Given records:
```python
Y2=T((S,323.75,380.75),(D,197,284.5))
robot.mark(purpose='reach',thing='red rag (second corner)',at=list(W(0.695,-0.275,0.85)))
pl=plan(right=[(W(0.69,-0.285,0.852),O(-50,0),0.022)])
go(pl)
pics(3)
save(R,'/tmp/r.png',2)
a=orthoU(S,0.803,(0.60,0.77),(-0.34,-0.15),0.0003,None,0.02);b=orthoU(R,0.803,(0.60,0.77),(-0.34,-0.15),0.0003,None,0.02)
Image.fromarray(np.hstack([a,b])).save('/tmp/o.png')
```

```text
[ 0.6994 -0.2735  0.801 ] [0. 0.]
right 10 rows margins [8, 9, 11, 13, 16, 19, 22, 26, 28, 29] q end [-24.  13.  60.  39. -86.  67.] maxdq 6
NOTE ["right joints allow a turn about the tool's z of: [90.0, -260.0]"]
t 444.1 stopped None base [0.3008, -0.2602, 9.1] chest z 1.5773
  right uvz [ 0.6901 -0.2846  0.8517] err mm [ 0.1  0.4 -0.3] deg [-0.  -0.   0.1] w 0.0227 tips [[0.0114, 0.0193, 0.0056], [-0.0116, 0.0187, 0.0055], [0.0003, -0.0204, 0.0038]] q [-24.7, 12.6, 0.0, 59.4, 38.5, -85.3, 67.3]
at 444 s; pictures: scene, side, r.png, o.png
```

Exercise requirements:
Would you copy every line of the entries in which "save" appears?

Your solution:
save(R,'/tmp/r.png',2)
Image.fromarray(np.hstack([a,b])).save('/tmp/o.png')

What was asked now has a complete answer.